US legislators are expected to release a draft of a comprehensive immigration-reform bill this week. But right from the start, one of its core provisions—a compromise agreement between labor and business on guest workers—is inherently flawed, according to two labor economists.
The bill also includes provisions that provide a path to citizenship for 11 million undocumented immigrants and improve border security. But the most important economic test is whether it will allow the US to meet its labor needs without forcing workers into the underground economy. The last big immigration reform in 1986 failed that test—and Congress seems ready to repeat its mistakes.
Politicians outsourced negotiations over guest workers to the business lobby, which advocates for large numbers of guest workers and little regulation for the businesses that need them, and trade unions, which want to protect American workers from cut-rate competition. They came up with a deal for a “W Visa” that would allow 20,000 temporary workers per year to come to the US for the first four years, then increase the cap to 75,000 per year and eventually as many as 200,000 per year.
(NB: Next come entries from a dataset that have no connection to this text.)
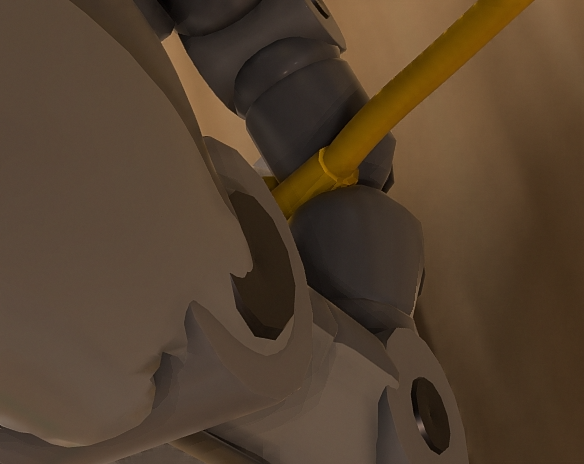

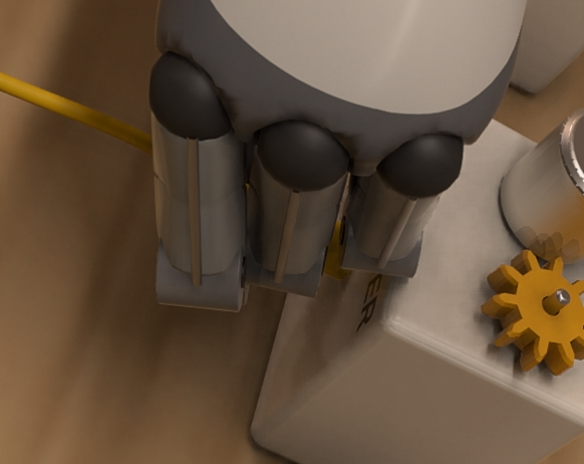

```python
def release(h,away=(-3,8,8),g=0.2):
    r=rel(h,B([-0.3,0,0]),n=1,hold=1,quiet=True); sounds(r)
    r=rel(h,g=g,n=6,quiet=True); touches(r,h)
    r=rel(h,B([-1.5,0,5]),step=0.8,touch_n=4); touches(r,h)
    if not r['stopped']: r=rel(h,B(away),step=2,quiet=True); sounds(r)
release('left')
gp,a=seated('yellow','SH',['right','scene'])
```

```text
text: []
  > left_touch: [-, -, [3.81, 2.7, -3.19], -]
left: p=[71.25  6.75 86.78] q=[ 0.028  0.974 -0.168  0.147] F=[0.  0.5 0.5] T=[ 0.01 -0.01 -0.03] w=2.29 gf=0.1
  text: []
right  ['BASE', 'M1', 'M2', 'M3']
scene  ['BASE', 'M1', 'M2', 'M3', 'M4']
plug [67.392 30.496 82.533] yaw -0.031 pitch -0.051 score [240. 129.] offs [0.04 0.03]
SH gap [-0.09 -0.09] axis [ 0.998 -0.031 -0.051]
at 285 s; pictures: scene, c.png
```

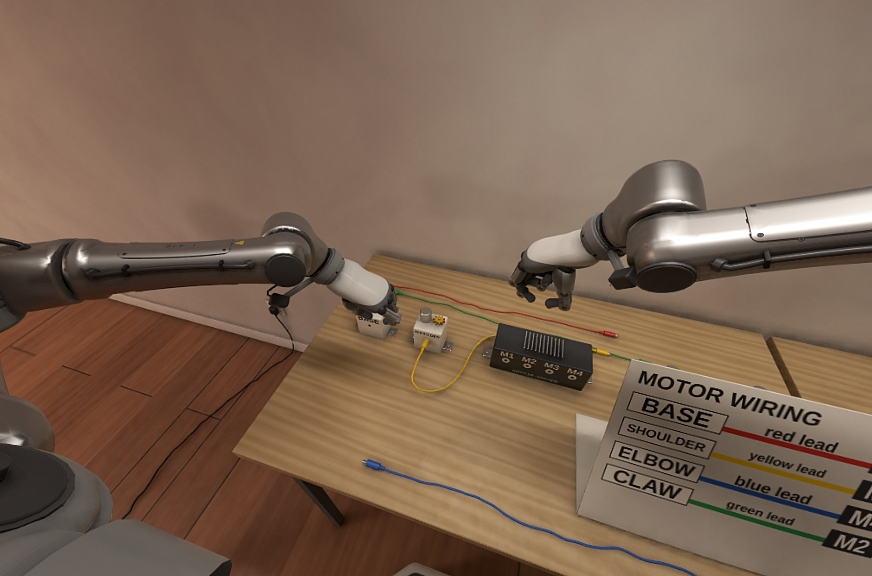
The problem is that the US economy will require many more workers than that, even if high unemployment might mask this reality today.
In a forthcoming policy brief, economists Michael Clemens and Lant Pritchett argue that more low-skilled jobs will be created in the US between 2010 and 2020 than there will be workers to fill them. Using a Bureau of Labor Statistics forecast of occupational demand, they broke down jobs by skill level and whether workers could easily be replaced by automation or offshoring:
The bottom line: About 1.7 million new American workers between ages 25-54 will begin looking for jobs in the decade. But there will be demand for 1.6 million high-skilled workers—jobs like nursing, teaching and other professional work done face-to-face—and 3.6 million new low-skilled workers in sectors such as health care, food service, construction and janitorial services.
But wait, won’t people who are currently unemployed pick up the slack? That simply hasn’t happened during the recession, and there’s no reason to think it will change. For example, some skilled workers whose jobs have been outsourced don’t want to take low-skill jobs, and some older unemployed workers have opted for Social Security’s disability pensions.
So, filling all of the new jobs that will be created this decade will be a challenge. Ideally, Clemens says that lawmakers would simply increase the number of green cards issued. But since that’s politically unfeasible, the remaining options are to fill the gap with undocumented immigrants, create a sufficiently large guest worker program, or simply leave the jobs unfilled.
Critics of guest worker programs worry that they will drive down overall wages, but the research by and large suggests that any job displacement or lowering in wages is outweighed by the benefits that the immigrants bring, including this report from Alan Krueger, now the White House’s top economist.
What these critics really miss, Clemens and Pritchett write, is that new low-skilled workers help create new jobs—not only by spending the wages they earn but also by creating demand for more managers, and by protecting industries (particularly tough to harvest crops like apples, cucumbers, lettuce, and melons) that couldn’t exist without cheap labor.
What worries Clemens most of all is that the guest worker compromise doesn’t appear to be looking closely at the United States’ labor needs in the future.
“It was not from a detailed economic analysis of the needs of the country,” he says. “To enshrine in law that the economy in no circumstance will ever need more than 200,000 a year is a strategy for guaranteeing that there will be large numbers of irregular workers in the future again.”